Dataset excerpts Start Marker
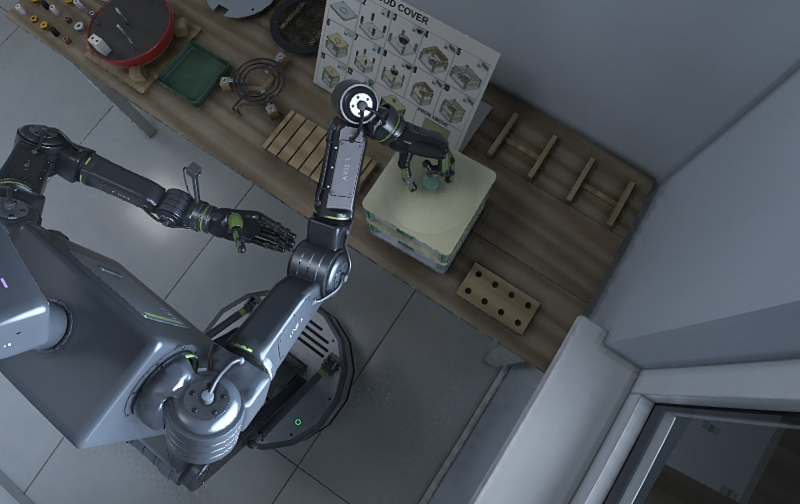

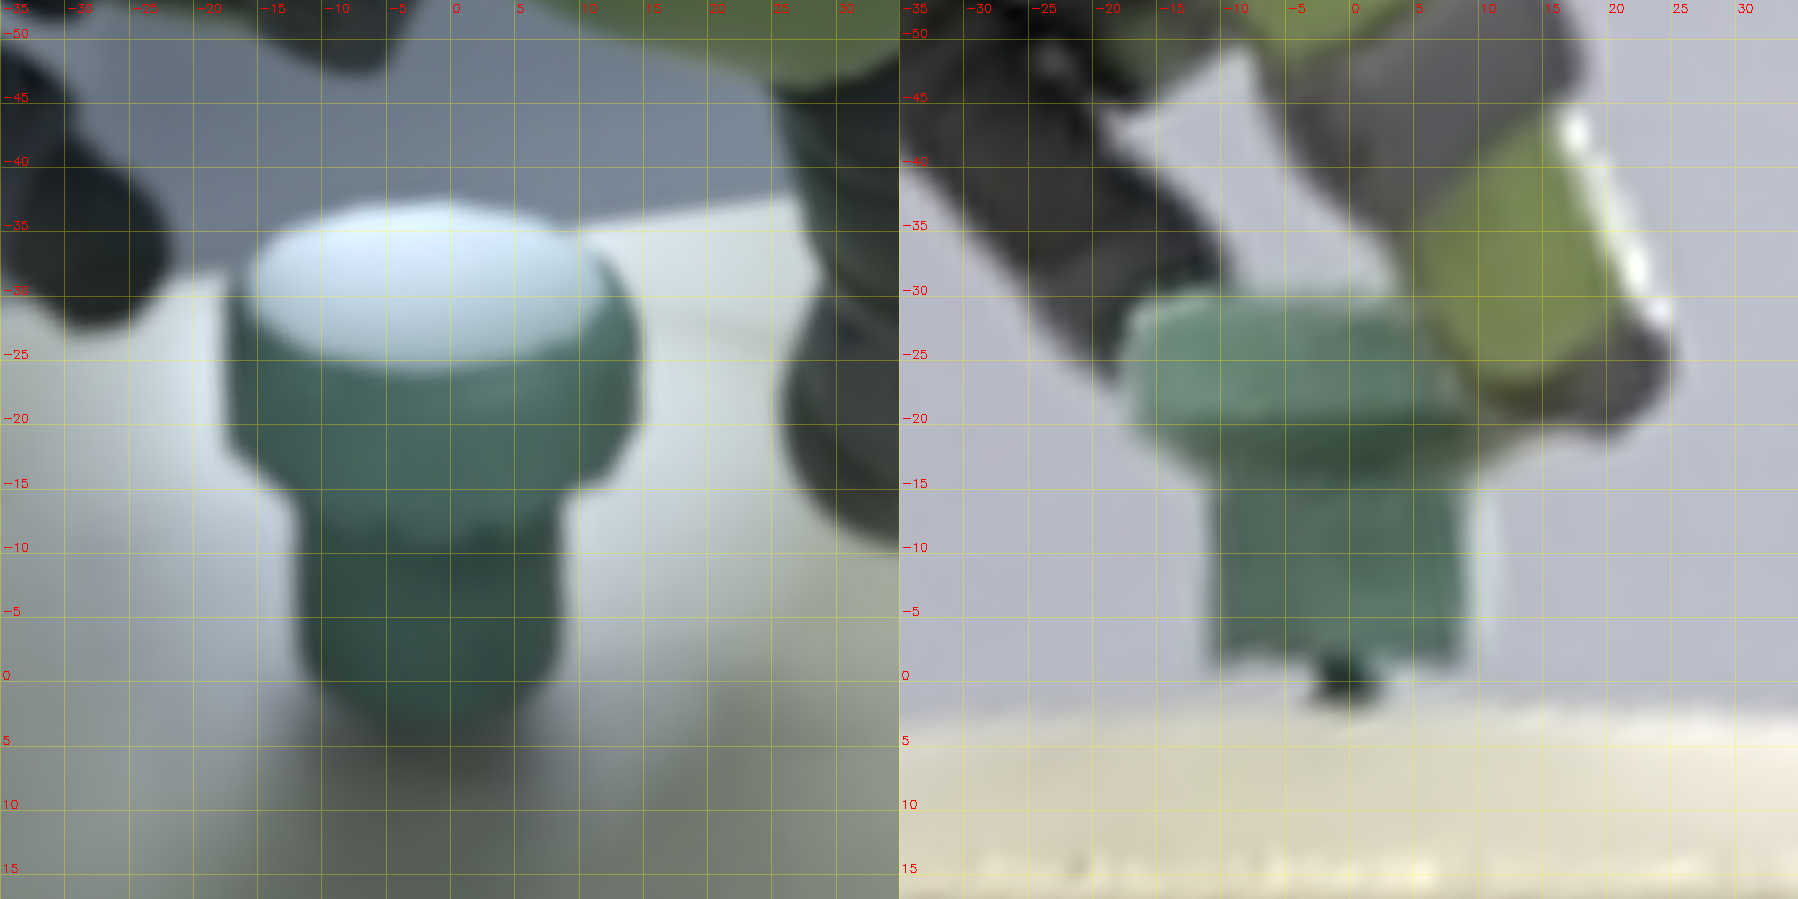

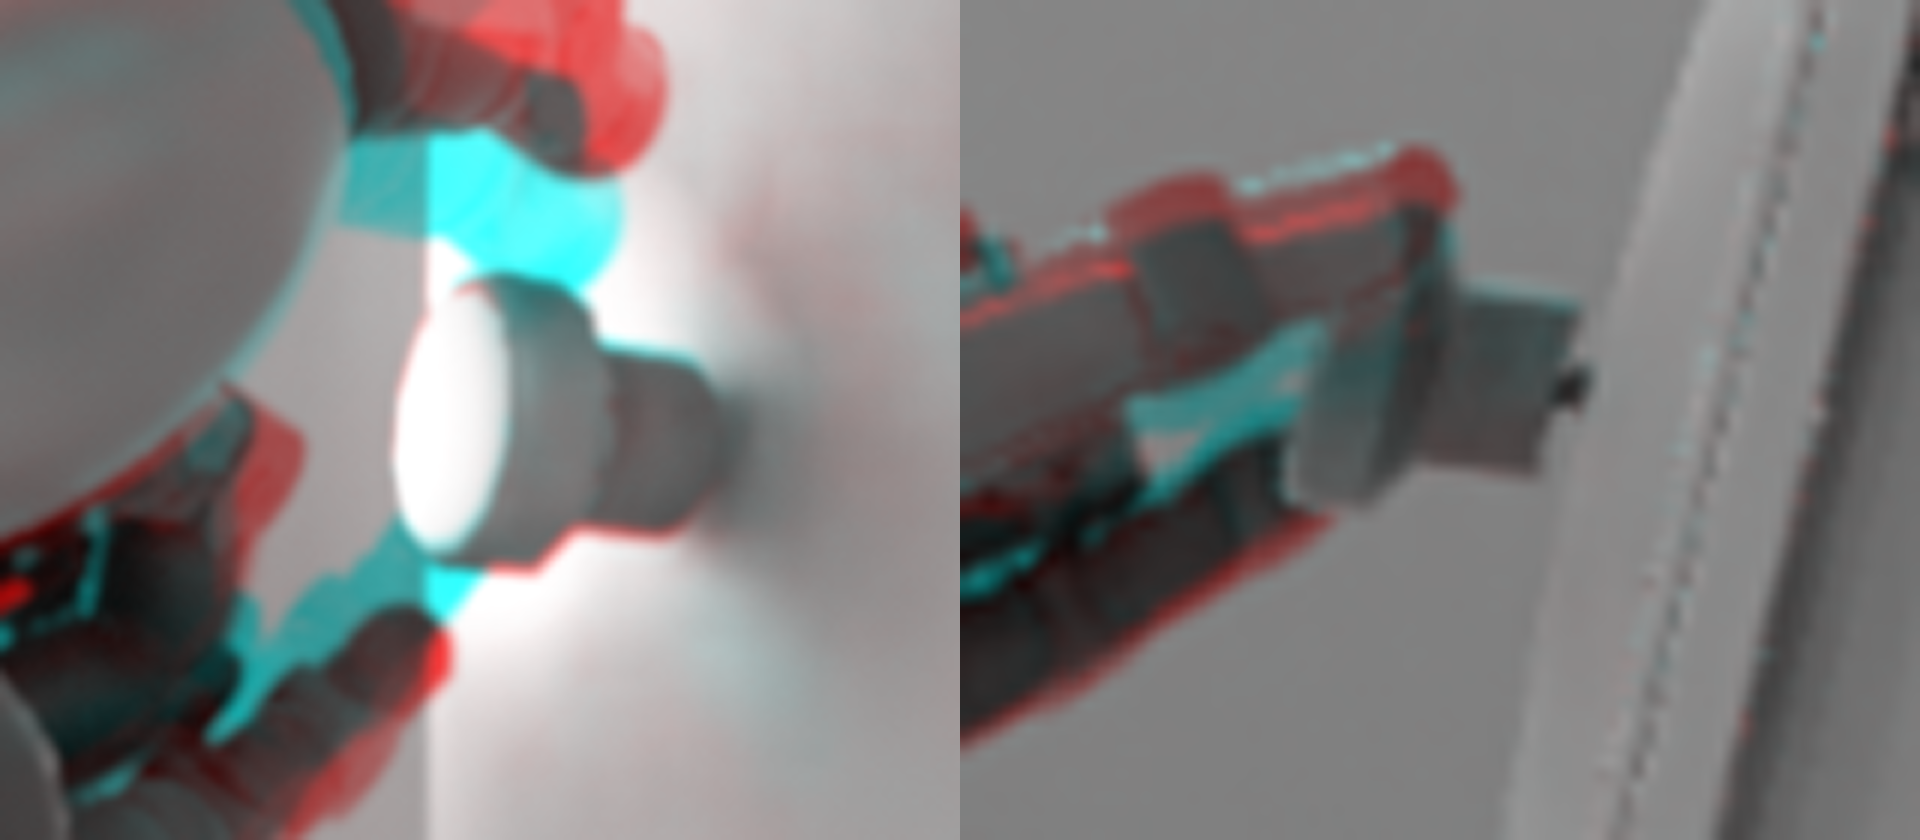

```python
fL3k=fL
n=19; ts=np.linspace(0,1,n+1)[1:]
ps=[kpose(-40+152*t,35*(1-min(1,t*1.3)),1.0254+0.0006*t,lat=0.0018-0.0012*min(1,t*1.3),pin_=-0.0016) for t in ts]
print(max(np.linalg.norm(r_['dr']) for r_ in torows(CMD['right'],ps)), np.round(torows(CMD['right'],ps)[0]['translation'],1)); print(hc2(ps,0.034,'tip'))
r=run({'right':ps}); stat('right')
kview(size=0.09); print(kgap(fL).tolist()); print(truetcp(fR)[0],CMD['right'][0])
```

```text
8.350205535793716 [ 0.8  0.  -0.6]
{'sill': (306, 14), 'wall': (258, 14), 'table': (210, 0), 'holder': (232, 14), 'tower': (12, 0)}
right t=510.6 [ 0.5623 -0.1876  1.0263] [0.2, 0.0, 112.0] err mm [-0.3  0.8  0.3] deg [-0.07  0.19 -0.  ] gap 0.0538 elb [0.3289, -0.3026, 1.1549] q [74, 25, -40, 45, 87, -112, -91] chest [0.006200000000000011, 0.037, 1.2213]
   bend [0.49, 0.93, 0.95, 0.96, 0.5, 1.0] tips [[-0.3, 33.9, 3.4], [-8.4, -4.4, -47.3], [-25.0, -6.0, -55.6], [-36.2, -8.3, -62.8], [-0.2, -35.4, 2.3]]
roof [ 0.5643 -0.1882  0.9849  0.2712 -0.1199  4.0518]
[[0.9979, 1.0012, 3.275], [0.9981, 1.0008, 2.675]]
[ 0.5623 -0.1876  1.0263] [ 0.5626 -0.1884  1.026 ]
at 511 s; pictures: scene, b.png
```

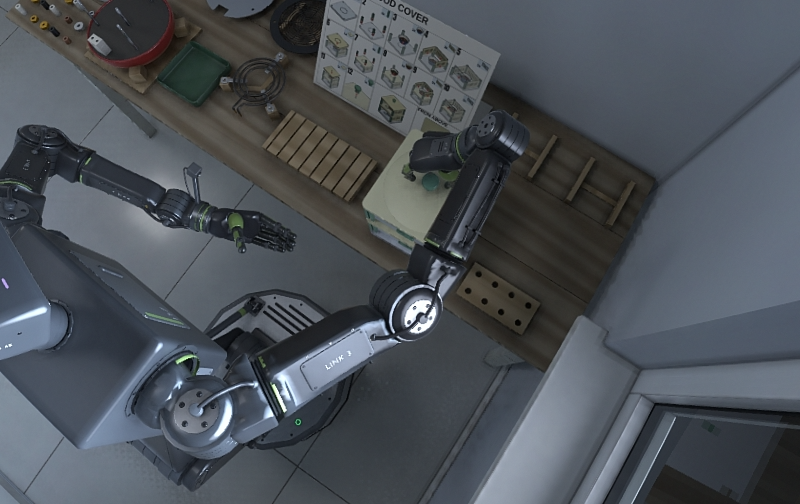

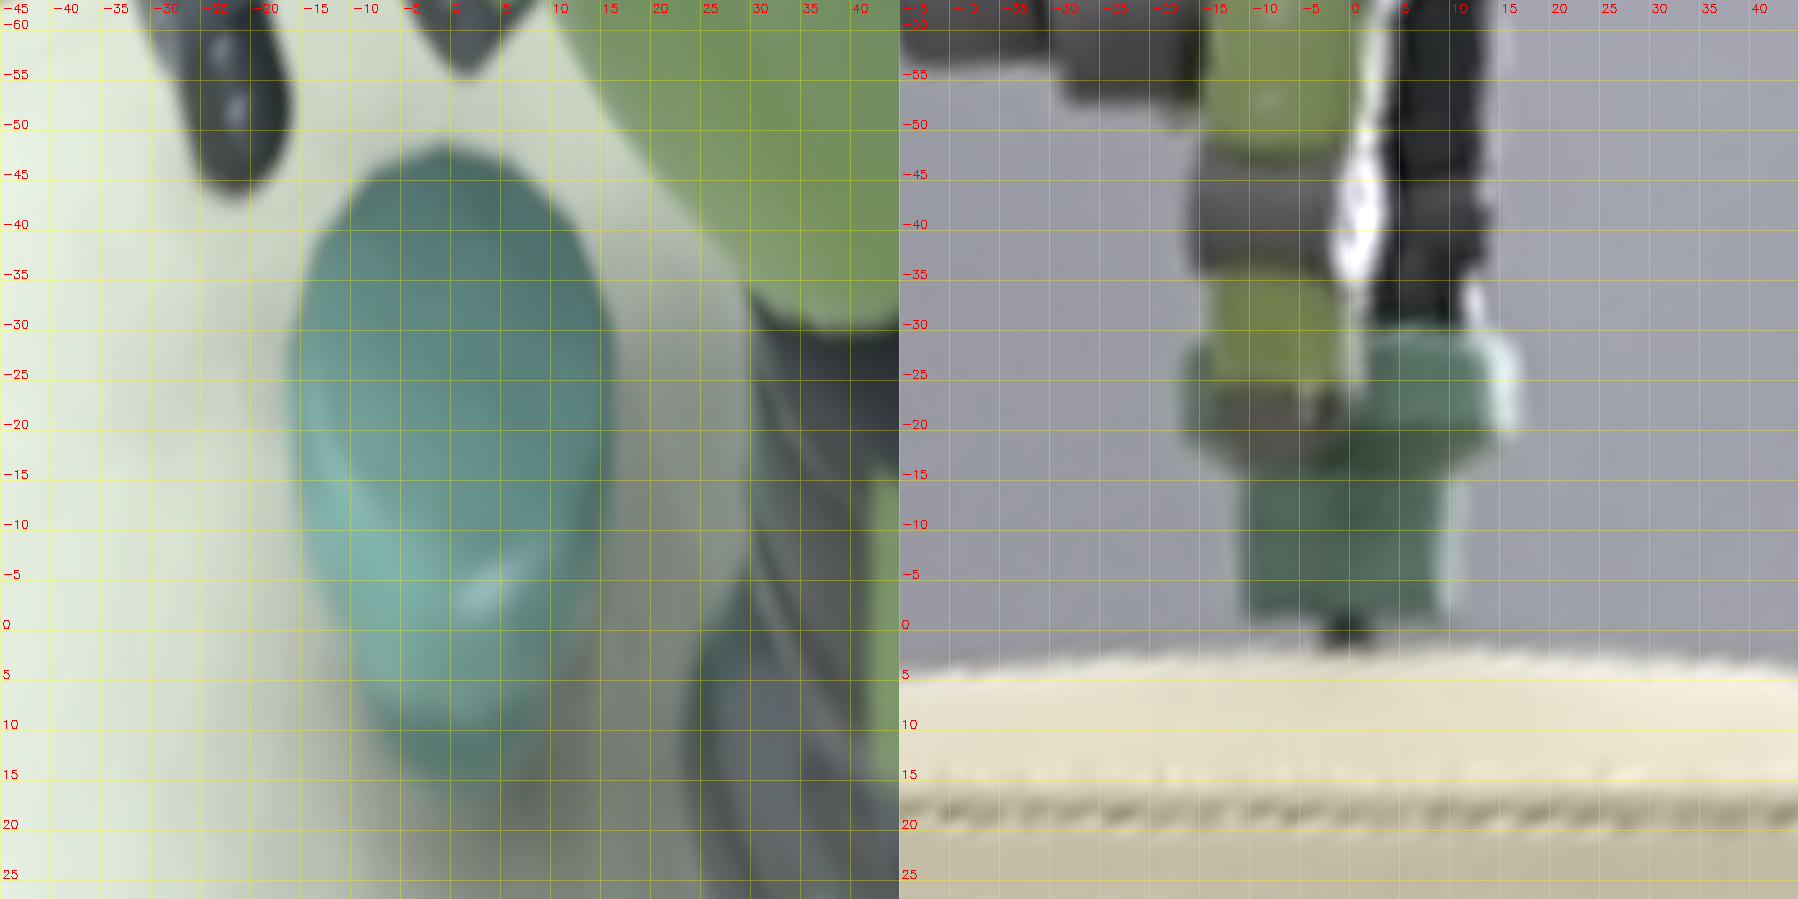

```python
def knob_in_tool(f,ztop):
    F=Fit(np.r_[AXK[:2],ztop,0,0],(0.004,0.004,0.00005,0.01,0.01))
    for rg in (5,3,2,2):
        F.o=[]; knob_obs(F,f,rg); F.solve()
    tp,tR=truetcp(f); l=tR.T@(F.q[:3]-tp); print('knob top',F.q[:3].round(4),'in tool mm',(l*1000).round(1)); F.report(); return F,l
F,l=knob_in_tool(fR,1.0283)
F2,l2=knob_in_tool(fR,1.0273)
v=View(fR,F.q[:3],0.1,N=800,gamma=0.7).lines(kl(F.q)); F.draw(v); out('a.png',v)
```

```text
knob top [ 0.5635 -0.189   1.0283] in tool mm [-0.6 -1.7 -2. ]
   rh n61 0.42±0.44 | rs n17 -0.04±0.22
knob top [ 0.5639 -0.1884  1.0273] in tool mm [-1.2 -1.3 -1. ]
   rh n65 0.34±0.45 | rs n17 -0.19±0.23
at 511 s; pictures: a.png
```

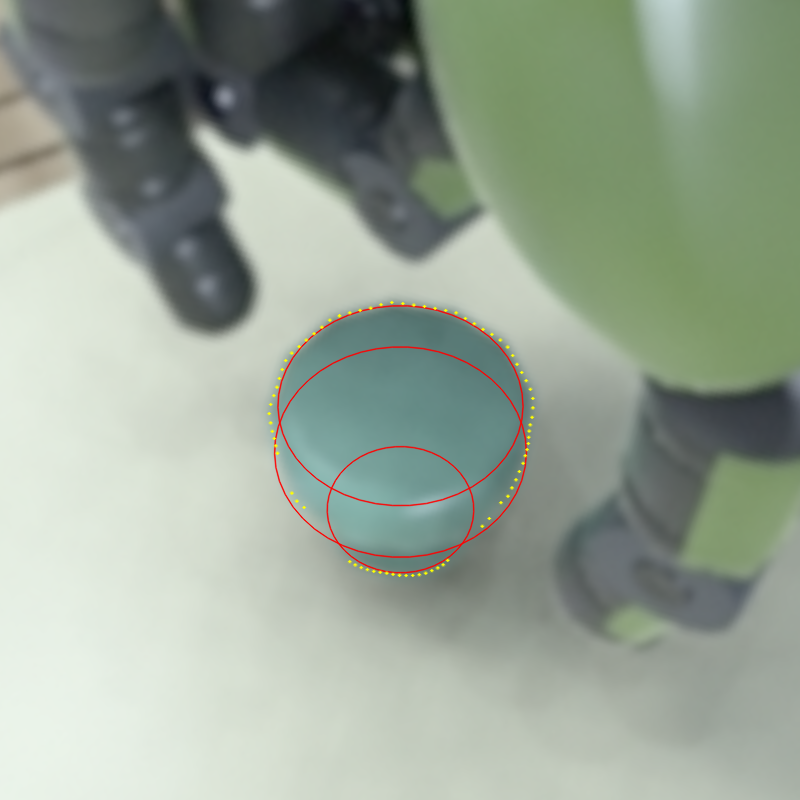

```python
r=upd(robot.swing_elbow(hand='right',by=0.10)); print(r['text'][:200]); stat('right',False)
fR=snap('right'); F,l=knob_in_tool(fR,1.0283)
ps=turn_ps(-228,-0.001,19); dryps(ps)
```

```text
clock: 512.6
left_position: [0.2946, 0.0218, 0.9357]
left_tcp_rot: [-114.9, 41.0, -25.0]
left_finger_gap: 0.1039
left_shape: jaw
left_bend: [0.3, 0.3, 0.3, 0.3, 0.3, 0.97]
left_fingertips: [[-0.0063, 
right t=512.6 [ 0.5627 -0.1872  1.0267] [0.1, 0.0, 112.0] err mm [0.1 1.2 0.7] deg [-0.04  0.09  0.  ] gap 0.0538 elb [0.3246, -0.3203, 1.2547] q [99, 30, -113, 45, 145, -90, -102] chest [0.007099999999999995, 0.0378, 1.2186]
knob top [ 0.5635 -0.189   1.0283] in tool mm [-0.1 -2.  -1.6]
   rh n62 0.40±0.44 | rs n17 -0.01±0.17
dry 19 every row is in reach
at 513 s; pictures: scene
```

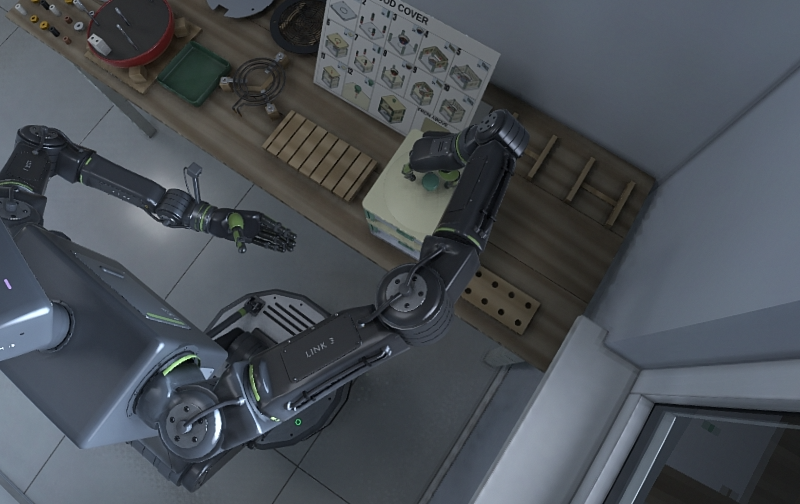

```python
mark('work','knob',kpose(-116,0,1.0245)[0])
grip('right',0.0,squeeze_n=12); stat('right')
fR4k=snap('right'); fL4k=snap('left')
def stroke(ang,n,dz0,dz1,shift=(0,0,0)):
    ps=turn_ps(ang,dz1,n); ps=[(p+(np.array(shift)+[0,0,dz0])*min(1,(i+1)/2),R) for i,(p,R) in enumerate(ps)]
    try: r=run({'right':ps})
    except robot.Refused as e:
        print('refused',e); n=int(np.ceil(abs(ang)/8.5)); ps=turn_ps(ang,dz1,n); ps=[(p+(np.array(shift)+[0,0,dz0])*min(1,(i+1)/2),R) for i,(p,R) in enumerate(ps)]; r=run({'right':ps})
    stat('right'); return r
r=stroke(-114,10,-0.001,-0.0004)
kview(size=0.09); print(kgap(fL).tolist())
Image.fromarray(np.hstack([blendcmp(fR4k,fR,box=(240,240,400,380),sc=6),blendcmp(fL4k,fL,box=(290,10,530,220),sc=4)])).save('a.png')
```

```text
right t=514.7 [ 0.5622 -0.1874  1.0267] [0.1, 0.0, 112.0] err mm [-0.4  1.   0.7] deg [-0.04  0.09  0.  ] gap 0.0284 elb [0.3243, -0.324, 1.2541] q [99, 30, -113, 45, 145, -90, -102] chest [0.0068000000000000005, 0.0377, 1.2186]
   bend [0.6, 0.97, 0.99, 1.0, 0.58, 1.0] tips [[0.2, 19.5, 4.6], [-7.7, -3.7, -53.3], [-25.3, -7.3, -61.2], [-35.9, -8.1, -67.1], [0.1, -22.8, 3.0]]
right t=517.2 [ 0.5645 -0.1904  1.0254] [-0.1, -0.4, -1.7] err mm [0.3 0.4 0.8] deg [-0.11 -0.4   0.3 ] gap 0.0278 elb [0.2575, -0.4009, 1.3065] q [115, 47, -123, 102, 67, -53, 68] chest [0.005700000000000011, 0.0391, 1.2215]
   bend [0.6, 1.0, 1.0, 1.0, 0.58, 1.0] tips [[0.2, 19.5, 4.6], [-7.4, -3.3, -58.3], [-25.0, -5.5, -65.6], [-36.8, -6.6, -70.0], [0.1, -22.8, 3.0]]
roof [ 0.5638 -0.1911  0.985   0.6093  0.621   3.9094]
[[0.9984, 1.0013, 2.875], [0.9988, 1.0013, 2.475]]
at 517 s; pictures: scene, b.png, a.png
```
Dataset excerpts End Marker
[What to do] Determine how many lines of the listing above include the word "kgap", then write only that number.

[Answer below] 2